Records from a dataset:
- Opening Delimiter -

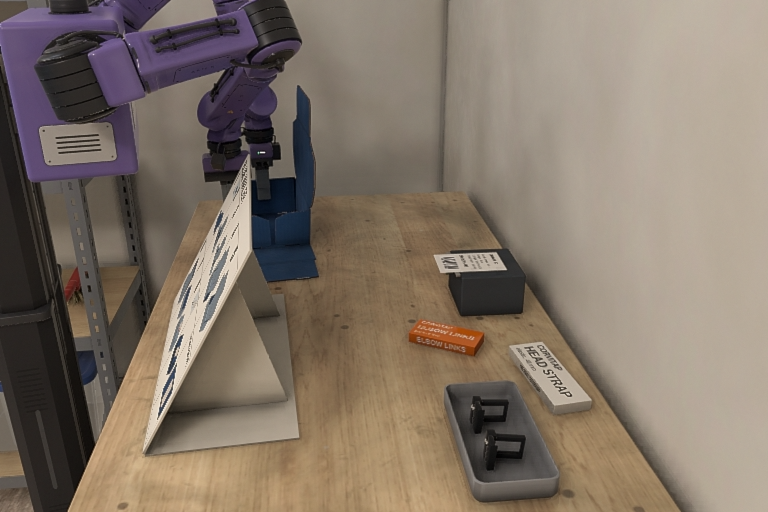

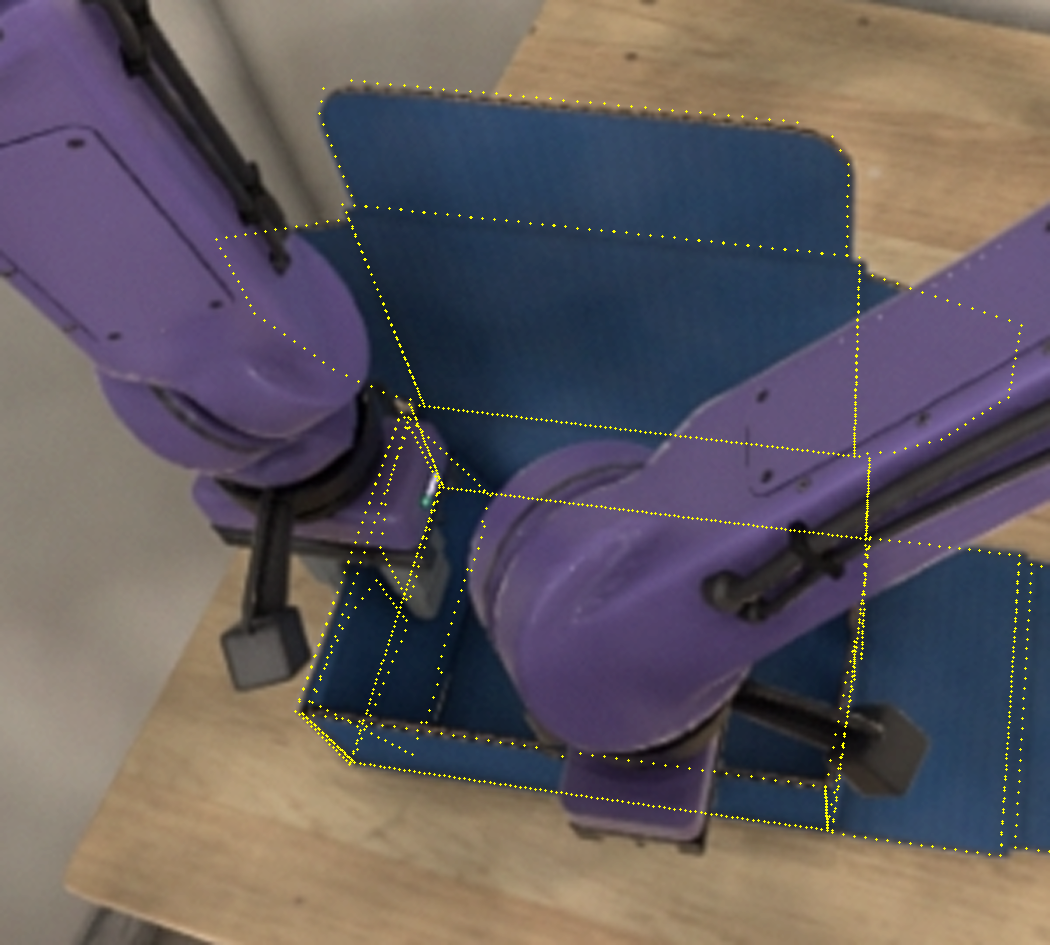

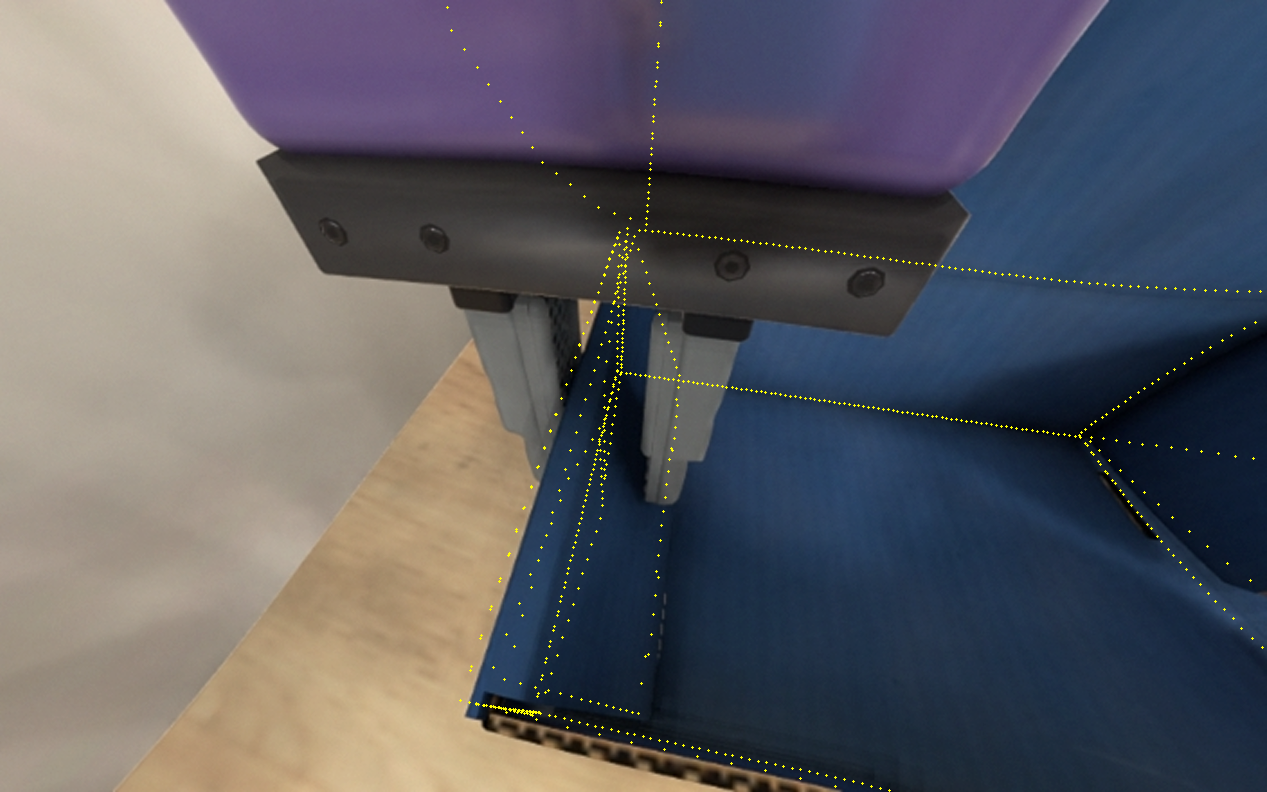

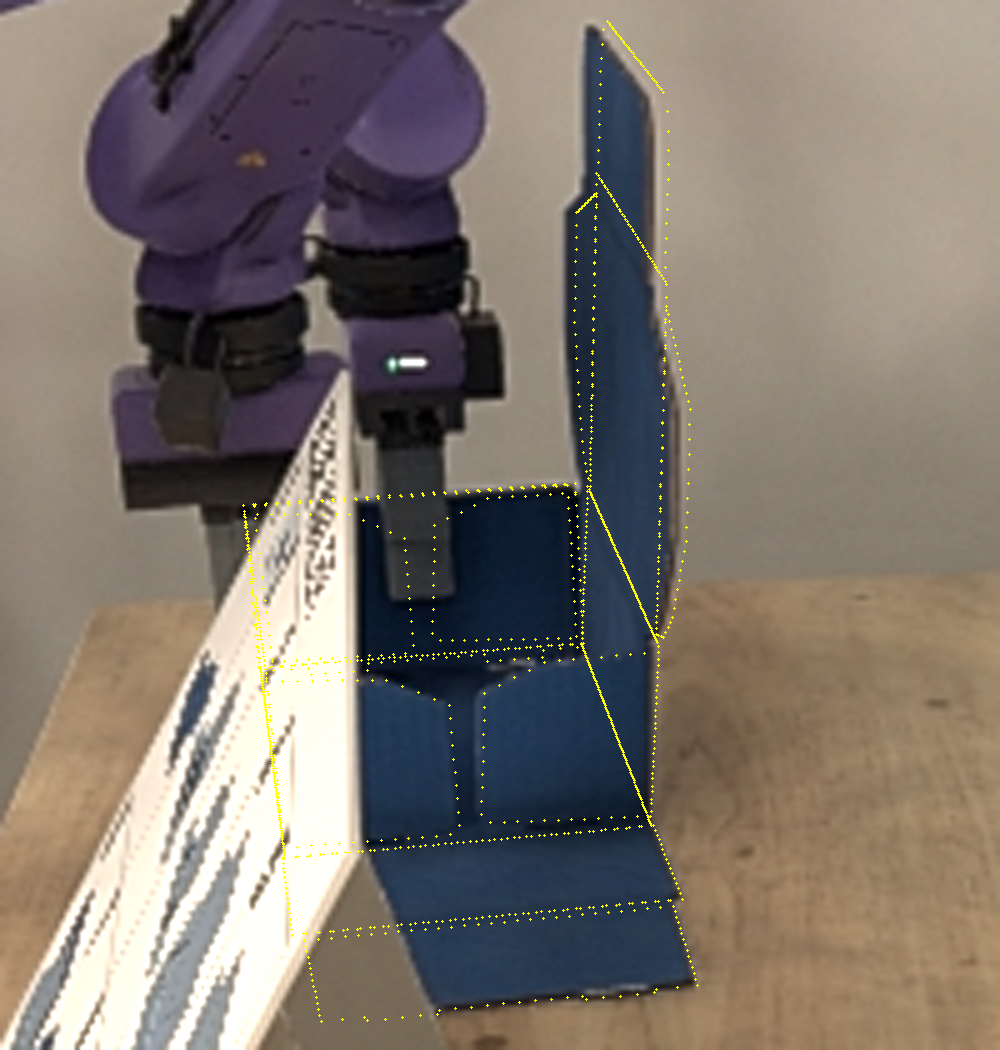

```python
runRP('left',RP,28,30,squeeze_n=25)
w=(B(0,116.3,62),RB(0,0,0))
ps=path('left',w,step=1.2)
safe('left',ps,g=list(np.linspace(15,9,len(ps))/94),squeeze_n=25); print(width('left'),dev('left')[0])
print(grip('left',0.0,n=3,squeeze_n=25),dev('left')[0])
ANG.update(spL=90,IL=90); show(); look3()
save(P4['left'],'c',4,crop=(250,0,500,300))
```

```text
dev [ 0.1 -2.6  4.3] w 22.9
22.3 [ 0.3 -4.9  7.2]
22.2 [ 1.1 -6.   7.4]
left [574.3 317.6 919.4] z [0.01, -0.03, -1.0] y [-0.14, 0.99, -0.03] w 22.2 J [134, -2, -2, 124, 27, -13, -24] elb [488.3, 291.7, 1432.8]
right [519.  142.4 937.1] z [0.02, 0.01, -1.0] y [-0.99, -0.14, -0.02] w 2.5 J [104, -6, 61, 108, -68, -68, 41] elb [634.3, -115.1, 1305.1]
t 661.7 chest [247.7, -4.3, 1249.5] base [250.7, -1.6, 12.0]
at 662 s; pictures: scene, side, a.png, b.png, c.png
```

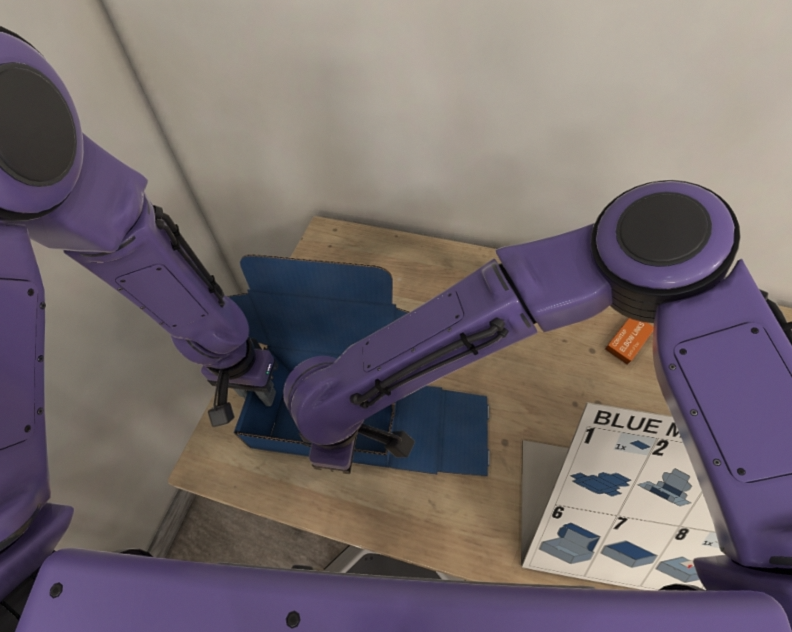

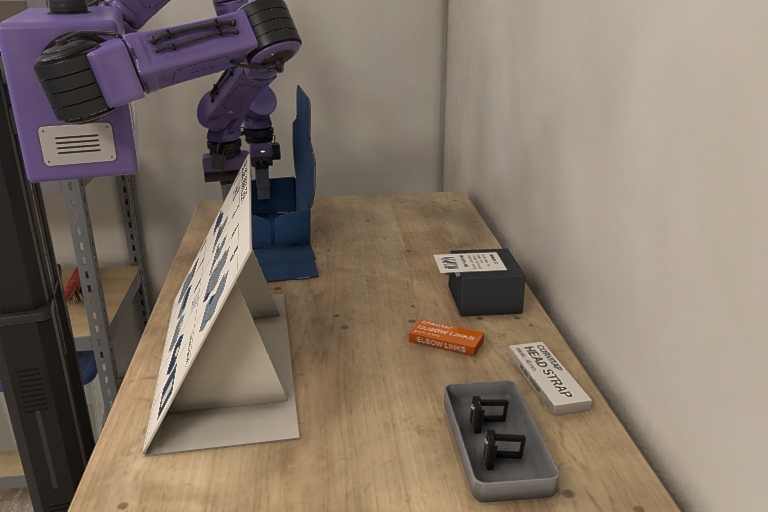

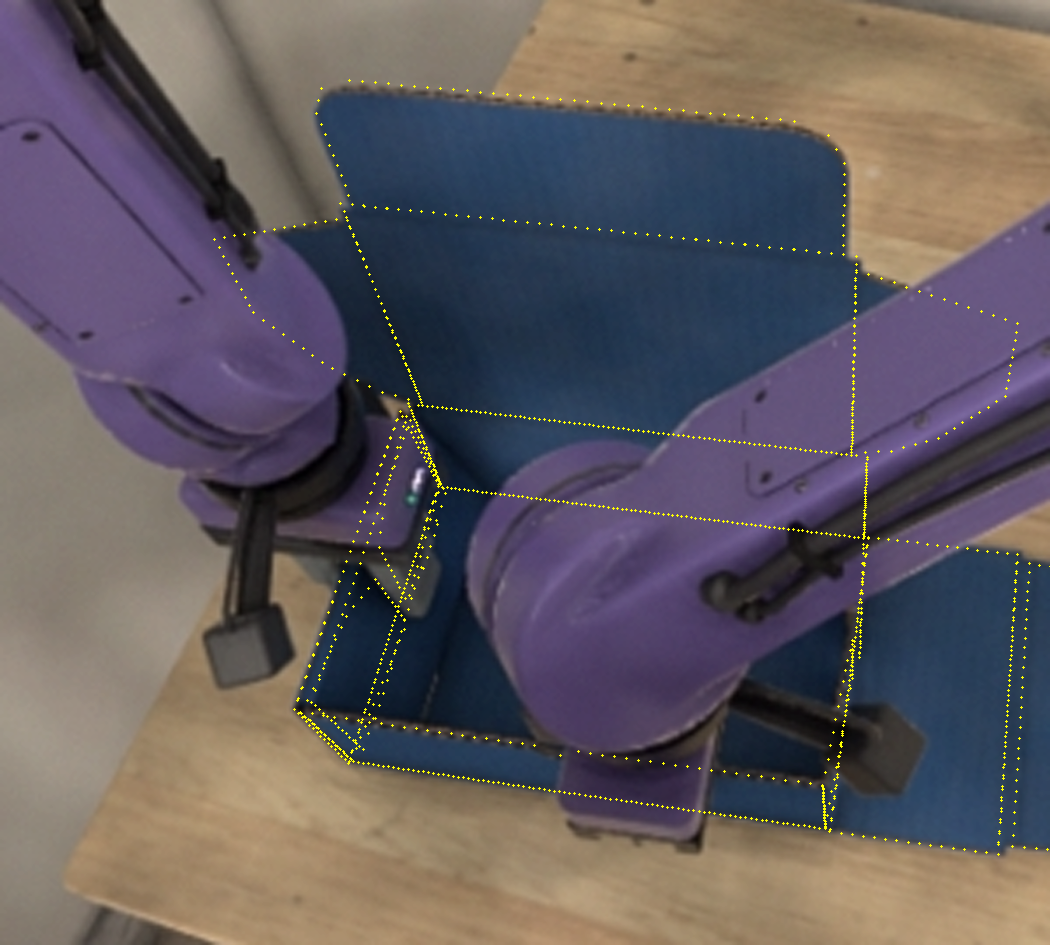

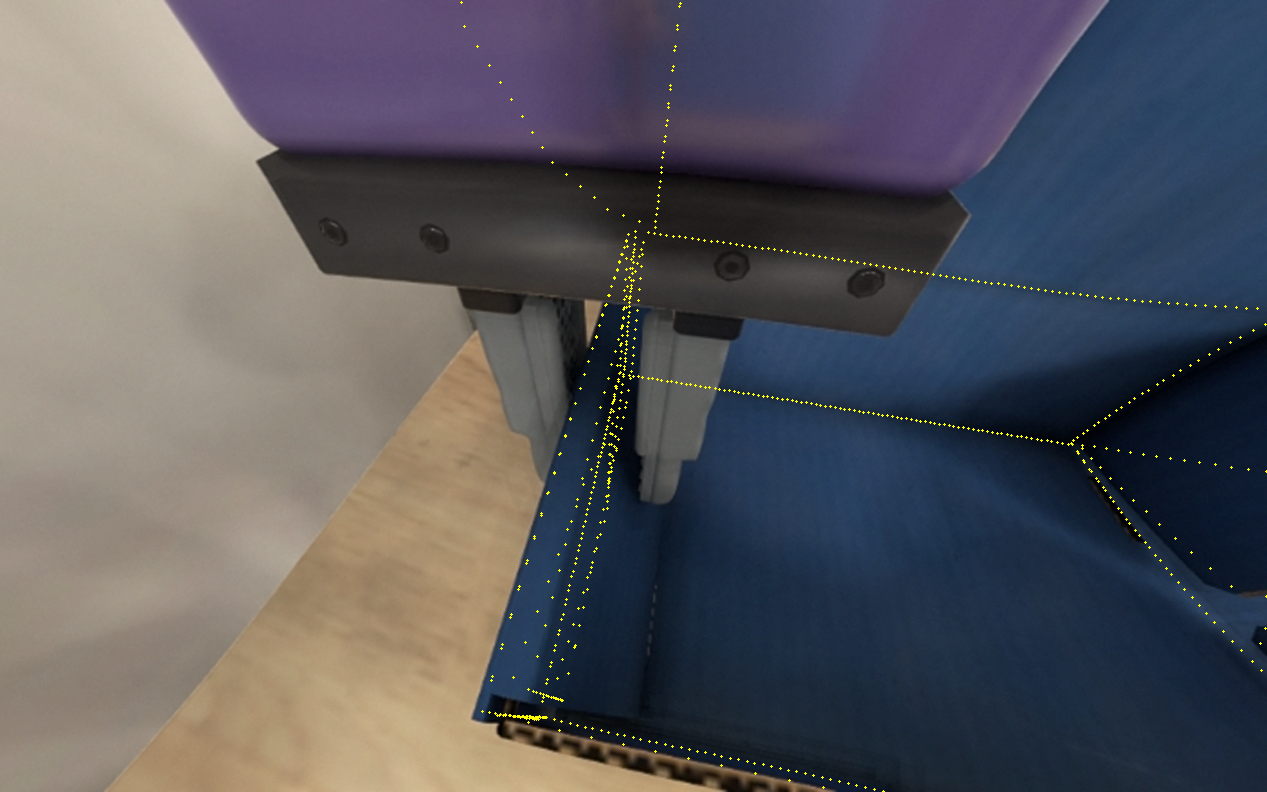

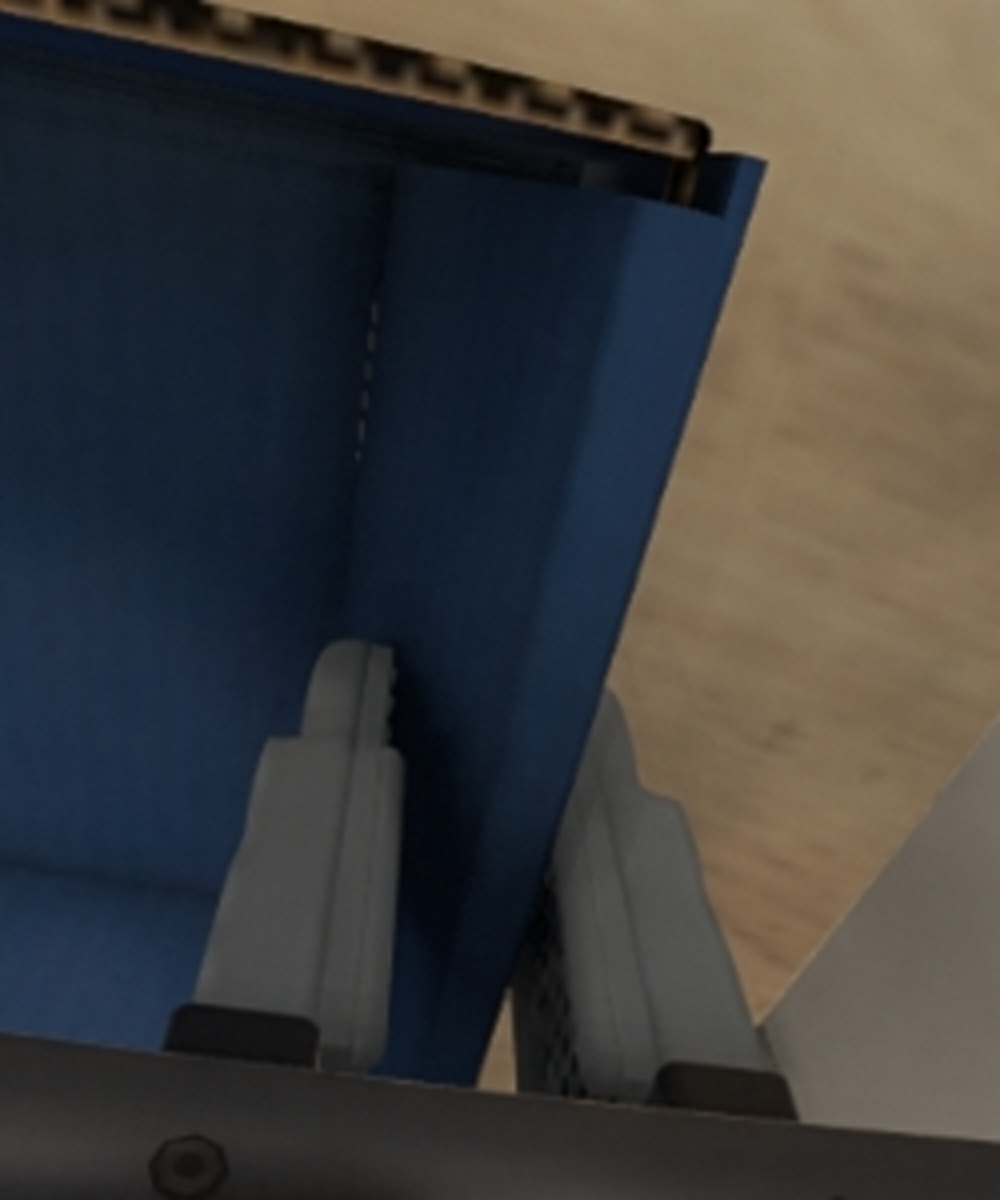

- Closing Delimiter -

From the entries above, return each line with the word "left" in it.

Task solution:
runRP('left',RP,28,30,squeeze_n=25)
ps=path('left',w,step=1.2)
safe('left',ps,g=list(np.linspace(15,9,len(ps))/94),squeeze_n=25); print(width('left'),dev('left')[0])
print(grip('left',0.0,n=3,squeeze_n=25),dev('left')[0])
save(P4['left'],'c',4,crop=(250,0,500,300))
left [574.3 317.6 919.4] z [0.01, -0.03, -1.0] y [-0.14, 0.99, -0.03] w 22.2 J [134, -2, -2, 124, 27, -13, -24] elb [488.3, 291.7, 1432.8]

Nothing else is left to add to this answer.